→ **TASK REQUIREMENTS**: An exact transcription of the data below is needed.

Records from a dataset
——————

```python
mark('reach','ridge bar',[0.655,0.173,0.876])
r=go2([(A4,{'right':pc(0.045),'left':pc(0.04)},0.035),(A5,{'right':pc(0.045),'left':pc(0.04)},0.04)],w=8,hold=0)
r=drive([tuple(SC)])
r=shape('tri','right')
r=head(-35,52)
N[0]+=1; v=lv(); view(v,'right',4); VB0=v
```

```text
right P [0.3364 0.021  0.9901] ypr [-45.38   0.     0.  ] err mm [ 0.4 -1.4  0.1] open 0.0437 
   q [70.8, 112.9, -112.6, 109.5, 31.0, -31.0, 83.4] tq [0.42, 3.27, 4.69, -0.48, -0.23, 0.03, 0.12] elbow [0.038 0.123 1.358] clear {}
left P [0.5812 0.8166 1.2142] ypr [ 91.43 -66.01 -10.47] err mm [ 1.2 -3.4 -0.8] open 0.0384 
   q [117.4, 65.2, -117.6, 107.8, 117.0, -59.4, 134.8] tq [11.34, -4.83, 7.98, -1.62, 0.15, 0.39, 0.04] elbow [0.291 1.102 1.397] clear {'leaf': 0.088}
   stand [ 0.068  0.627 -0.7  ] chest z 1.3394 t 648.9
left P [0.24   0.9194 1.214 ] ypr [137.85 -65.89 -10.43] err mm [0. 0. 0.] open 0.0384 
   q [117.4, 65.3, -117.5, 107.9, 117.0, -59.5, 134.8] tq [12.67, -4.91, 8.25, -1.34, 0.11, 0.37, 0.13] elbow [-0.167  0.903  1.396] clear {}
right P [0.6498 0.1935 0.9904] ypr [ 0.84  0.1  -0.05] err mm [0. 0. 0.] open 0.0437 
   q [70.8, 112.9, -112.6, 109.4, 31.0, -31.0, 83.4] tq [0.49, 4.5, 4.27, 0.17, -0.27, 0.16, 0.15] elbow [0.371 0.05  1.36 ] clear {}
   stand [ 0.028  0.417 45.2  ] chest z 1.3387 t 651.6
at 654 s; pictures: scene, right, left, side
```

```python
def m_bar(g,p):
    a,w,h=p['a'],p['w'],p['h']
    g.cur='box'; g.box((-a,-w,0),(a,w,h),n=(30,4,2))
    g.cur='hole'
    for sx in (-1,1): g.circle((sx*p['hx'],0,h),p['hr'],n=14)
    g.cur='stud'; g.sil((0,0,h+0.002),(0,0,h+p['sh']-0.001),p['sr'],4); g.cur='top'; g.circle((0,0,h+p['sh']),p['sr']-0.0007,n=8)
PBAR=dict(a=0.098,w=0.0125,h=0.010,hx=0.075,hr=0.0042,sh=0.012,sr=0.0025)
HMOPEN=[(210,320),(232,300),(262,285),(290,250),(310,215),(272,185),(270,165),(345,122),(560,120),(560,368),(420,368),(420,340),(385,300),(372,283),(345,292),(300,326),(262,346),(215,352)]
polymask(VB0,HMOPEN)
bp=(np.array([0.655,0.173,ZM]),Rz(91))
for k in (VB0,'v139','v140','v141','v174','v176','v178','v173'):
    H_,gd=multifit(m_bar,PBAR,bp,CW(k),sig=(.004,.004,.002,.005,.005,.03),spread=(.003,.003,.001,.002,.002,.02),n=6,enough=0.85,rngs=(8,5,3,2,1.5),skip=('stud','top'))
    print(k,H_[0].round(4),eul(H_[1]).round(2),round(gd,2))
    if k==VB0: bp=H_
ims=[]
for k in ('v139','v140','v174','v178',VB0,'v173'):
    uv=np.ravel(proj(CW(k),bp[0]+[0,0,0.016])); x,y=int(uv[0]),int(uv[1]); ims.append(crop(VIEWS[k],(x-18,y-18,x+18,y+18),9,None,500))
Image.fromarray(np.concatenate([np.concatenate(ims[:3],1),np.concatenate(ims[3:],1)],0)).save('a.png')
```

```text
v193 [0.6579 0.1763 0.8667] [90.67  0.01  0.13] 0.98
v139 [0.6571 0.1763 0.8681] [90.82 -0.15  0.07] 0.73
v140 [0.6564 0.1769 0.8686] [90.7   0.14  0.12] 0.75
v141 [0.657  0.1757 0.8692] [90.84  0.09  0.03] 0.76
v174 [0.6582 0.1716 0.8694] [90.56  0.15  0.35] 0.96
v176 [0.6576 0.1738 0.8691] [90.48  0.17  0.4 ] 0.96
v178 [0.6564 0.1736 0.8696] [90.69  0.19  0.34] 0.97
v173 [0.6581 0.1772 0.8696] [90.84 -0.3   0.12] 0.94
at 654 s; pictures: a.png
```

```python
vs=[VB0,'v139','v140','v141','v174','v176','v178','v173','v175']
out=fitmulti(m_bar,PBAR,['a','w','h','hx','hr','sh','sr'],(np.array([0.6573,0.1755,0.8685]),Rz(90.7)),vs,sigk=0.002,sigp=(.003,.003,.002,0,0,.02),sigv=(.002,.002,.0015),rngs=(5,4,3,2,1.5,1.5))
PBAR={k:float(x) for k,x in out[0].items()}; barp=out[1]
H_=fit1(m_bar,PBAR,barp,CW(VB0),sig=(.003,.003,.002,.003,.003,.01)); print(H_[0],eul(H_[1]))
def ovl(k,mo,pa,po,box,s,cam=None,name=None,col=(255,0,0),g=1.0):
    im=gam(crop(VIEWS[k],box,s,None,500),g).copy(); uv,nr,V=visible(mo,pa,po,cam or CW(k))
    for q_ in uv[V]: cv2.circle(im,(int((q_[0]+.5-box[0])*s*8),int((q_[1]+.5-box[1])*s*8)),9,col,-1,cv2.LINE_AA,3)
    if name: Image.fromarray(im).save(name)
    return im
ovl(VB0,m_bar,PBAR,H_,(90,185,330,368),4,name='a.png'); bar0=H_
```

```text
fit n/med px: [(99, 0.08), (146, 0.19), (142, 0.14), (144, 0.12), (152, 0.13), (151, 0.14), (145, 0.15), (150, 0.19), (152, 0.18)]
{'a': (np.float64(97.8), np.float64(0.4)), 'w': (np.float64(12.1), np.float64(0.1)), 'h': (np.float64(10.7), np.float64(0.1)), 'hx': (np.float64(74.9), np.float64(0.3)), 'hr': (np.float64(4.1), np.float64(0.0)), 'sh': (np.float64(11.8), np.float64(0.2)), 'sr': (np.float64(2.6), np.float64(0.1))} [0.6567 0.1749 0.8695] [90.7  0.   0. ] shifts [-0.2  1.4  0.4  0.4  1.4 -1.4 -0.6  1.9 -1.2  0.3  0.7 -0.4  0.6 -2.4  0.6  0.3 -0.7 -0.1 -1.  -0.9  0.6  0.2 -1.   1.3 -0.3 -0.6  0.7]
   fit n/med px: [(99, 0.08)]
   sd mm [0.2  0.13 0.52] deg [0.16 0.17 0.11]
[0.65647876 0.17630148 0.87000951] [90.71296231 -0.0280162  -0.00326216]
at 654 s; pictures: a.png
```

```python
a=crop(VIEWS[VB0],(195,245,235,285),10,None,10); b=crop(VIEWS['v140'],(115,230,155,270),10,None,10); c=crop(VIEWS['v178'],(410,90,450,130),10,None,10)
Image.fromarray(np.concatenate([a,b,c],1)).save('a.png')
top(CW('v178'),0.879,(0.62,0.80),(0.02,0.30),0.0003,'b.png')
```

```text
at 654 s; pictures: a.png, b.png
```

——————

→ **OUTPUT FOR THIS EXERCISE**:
```python
mark('reach','ridge bar',[0.655,0.173,0.876])
r=go2([(A4,{'right':pc(0.045),'left':pc(0.04)},0.035),(A5,{'right':pc(0.045),'left':pc(0.04)},0.04)],w=8,hold=0)
r=drive([tuple(SC)])
r=shape('tri','right')
r=head(-35,52)
N[0]+=1; v=lv(); view(v,'right',4); VB0=v
```

```text
right P [0.3364 0.021  0.9901] ypr [-45.38   0.     0.  ] err mm [ 0.4 -1.4  0.1] open 0.0437 
   q [70.8, 112.9, -112.6, 109.5, 31.0, -31.0, 83.4] tq [0.42, 3.27, 4.69, -0.48, -0.23, 0.03, 0.12] elbow [0.038 0.123 1.358] clear {}
left P [0.5812 0.8166 1.2142] ypr [ 91.43 -66.01 -10.47] err mm [ 1.2 -3.4 -0.8] open 0.0384 
   q [117.4, 65.2, -117.6, 107.8, 117.0, -59.4, 134.8] tq [11.34, -4.83, 7.98, -1.62, 0.15, 0.39, 0.04] elbow [0.291 1.102 1.397] clear {'leaf': 0.088}
   stand [ 0.068  0.627 -0.7  ] chest z 1.3394 t 648.9
left P [0.24   0.9194 1.214 ] ypr [137.85 -65.89 -10.43] err mm [0. 0. 0.] open 0.0384 
   q [117.4, 65.3, -117.5, 107.9, 117.0, -59.5, 134.8] tq [12.67, -4.91, 8.25, -1.34, 0.11, 0.37, 0.13] elbow [-0.167  0.903  1.396] clear {}
right P [0.6498 0.1935 0.9904] ypr [ 0.84  0.1  -0.05] err mm [0. 0. 0.] open 0.0437 
   q [70.8, 112.9, -112.6, 109.4, 31.0, -31.0, 83.4] tq [0.49, 4.5, 4.27, 0.17, -0.27, 0.16, 0.15] elbow [0.371 0.05  1.36 ] clear {}
   stand [ 0.028  0.417 45.2  ] chest z 1.3387 t 651.6
at 654 s; pictures: scene, right, left, side
```

```python
def m_bar(g,p):
    a,w,h=p['a'],p['w'],p['h']
    g.cur='box'; g.box((-a,-w,0),(a,w,h),n=(30,4,2))
    g.cur='hole'
    for sx in (-1,1): g.circle((sx*p['hx'],0,h),p['hr'],n=14)
    g.cur='stud'; g.sil((0,0,h+0.002),(0,0,h+p['sh']-0.001),p['sr'],4); g.cur='top'; g.circle((0,0,h+p['sh']),p['sr']-0.0007,n=8)
PBAR=dict(a=0.098,w=0.0125,h=0.010,hx=0.075,hr=0.0042,sh=0.012,sr=0.0025)
HMOPEN=[(210,320),(232,300),(262,285),(290,250),(310,215),(272,185),(270,165),(345,122),(560,120),(560,368),(420,368),(420,340),(385,300),(372,283),(345,292),(300,326),(262,346),(215,352)]
polymask(VB0,HMOPEN)
bp=(np.array([0.655,0.173,ZM]),Rz(91))
for k in (VB0,'v139','v140','v141','v174','v176','v178','v173'):
    H_,gd=multifit(m_bar,PBAR,bp,CW(k),sig=(.004,.004,.002,.005,.005,.03),spread=(.003,.003,.001,.002,.002,.02),n=6,enough=0.85,rngs=(8,5,3,2,1.5),skip=('stud','top'))
    print(k,H_[0].round(4),eul(H_[1]).round(2),round(gd,2))
    if k==VB0: bp=H_
ims=[]
for k in ('v139','v140','v174','v178',VB0,'v173'):
    uv=np.ravel(proj(CW(k),bp[0]+[0,0,0.016])); x,y=int(uv[0]),int(uv[1]); ims.append(crop(VIEWS[k],(x-18,y-18,x+18,y+18),9,None,500))
Image.fromarray(np.concatenate([np.concatenate(ims[:3],1),np.concatenate(ims[3:],1)],0)).save('a.png')
```

```text
v193 [0.6579 0.1763 0.8667] [90.67  0.01  0.13] 0.98
v139 [0.6571 0.1763 0.8681] [90.82 -0.15  0.07] 0.73
v140 [0.6564 0.1769 0.8686] [90.7   0.14  0.12] 0.75
v141 [0.657  0.1757 0.8692] [90.84  0.09  0.03] 0.76
v174 [0.6582 0.1716 0.8694] [90.56  0.15  0.35] 0.96
v176 [0.6576 0.1738 0.8691] [90.48  0.17  0.4 ] 0.96
v178 [0.6564 0.1736 0.8696] [90.69  0.19  0.34] 0.97
v173 [0.6581 0.1772 0.8696] [90.84 -0.3   0.12] 0.94
at 654 s; pictures: a.png
```

```python
vs=[VB0,'v139','v140','v141','v174','v176','v178','v173','v175']
out=fitmulti(m_bar,PBAR,['a','w','h','hx','hr','sh','sr'],(np.array([0.6573,0.1755,0.8685]),Rz(90.7)),vs,sigk=0.002,sigp=(.003,.003,.002,0,0,.02),sigv=(.002,.002,.0015),rngs=(5,4,3,2,1.5,1.5))
PBAR={k:float(x) for k,x in out[0].items()}; barp=out[1]
H_=fit1(m_bar,PBAR,barp,CW(VB0),sig=(.003,.003,.002,.003,.003,.01)); print(H_[0],eul(H_[1]))
def ovl(k,mo,pa,po,box,s,cam=None,name=None,col=(255,0,0),g=1.0):
    im=gam(crop(VIEWS[k],box,s,None,500),g).copy(); uv,nr,V=visible(mo,pa,po,cam or CW(k))
    for q_ in uv[V]: cv2.circle(im,(int((q_[0]+.5-box[0])*s*8),int((q_[1]+.5-box[1])*s*8)),9,col,-1,cv2.LINE_AA,3)
    if name: Image.fromarray(im).save(name)
    return im
ovl(VB0,m_bar,PBAR,H_,(90,185,330,368),4,name='a.png'); bar0=H_
```

```text
fit n/med px: [(99, 0.08), (146, 0.19), (142, 0.14), (144, 0.12), (152, 0.13), (151, 0.14), (145, 0.15), (150, 0.19), (152, 0.18)]
{'a': (np.float64(97.8), np.float64(0.4)), 'w': (np.float64(12.1), np.float64(0.1)), 'h': (np.float64(10.7), np.float64(0.1)), 'hx': (np.float64(74.9), np.float64(0.3)), 'hr': (np.float64(4.1), np.float64(0.0)), 'sh': (np.float64(11.8), np.float64(0.2)), 'sr': (np.float64(2.6), np.float64(0.1))} [0.6567 0.1749 0.8695] [90.7  0.   0. ] shifts [-0.2  1.4  0.4  0.4  1.4 -1.4 -0.6  1.9 -1.2  0.3  0.7 -0.4  0.6 -2.4  0.6  0.3 -0.7 -0.1 -1.  -0.9  0.6  0.2 -1.   1.3 -0.3 -0.6  0.7]
   fit n/med px: [(99, 0.08)]
   sd mm [0.2  0.13 0.52] deg [0.16 0.17 0.11]
[0.65647876 0.17630148 0.87000951] [90.71296231 -0.0280162  -0.00326216]
at 654 s; pictures: a.png
```

```python
a=crop(VIEWS[VB0],(195,245,235,285),10,None,10); b=crop(VIEWS['v140'],(115,230,155,270),10,None,10); c=crop(VIEWS['v178'],(410,90,450,130),10,None,10)
Image.fromarray(np.concatenate([a,b,c],1)).save('a.png')
top(CW('v178'),0.879,(0.62,0.80),(0.02,0.30),0.0003,'b.png')
```

```text
at 654 s; pictures: a.png, b.png
```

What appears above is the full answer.